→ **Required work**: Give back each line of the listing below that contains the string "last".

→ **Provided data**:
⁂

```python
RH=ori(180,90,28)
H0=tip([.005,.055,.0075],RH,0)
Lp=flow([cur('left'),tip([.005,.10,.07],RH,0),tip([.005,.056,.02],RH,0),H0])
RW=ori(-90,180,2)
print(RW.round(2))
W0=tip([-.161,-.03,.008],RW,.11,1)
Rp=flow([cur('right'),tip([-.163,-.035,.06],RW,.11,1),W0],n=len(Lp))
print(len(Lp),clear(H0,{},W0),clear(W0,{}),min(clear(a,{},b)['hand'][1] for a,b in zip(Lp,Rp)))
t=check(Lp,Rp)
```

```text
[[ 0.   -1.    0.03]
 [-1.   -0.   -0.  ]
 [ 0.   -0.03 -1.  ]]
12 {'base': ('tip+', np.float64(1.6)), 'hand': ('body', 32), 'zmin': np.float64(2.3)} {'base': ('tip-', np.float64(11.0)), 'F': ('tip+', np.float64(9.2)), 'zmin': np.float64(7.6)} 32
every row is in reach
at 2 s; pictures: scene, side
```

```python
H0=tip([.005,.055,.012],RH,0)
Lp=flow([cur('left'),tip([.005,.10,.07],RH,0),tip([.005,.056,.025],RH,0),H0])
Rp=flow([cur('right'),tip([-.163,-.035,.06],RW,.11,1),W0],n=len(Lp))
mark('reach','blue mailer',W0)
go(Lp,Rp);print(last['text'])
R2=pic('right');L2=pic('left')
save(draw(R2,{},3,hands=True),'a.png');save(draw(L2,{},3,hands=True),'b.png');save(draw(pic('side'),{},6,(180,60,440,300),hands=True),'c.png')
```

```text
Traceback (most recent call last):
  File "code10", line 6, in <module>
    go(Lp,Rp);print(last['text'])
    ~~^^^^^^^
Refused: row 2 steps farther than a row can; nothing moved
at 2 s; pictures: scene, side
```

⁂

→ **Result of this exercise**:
go(Lp,Rp);print(last['text'])
Traceback (most recent call last):
    go(Lp,Rp);print(last['text'])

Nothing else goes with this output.